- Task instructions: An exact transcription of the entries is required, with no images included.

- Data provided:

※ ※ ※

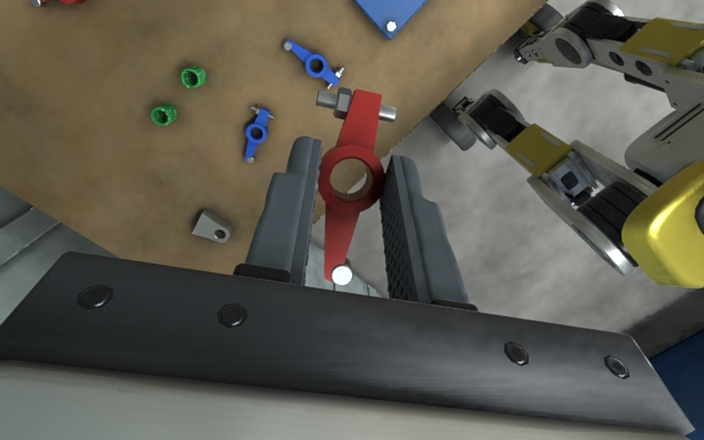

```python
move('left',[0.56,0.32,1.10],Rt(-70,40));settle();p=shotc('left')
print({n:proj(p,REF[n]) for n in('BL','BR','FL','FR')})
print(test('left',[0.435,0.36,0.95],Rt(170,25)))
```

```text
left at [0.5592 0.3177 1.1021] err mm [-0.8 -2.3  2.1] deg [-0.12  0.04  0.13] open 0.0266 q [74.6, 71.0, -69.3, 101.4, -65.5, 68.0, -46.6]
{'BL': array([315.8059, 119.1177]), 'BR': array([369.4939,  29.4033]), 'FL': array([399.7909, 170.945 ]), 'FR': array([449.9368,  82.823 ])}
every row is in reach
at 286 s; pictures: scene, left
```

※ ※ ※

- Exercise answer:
```python
move('left',[0.56,0.32,1.10],Rt(-70,40));settle();p=shotc('left')
print({n:proj(p,REF[n]) for n in('BL','BR','FL','FR')})
print(test('left',[0.435,0.36,0.95],Rt(170,25)))
```

```text
left at [0.5592 0.3177 1.1021] err mm [-0.8 -2.3  2.1] deg [-0.12  0.04  0.13] open 0.0266 q [74.6, 71.0, -69.3, 101.4, -65.5, 68.0, -46.6]
{'BL': array([315.8059, 119.1177]), 'BR': array([369.4939,  29.4033]), 'FL': array([399.7909, 170.945 ]), 'FR': array([449.9368,  82.823 ])}
every row is in reach
at 286 s; pictures: scene, left
```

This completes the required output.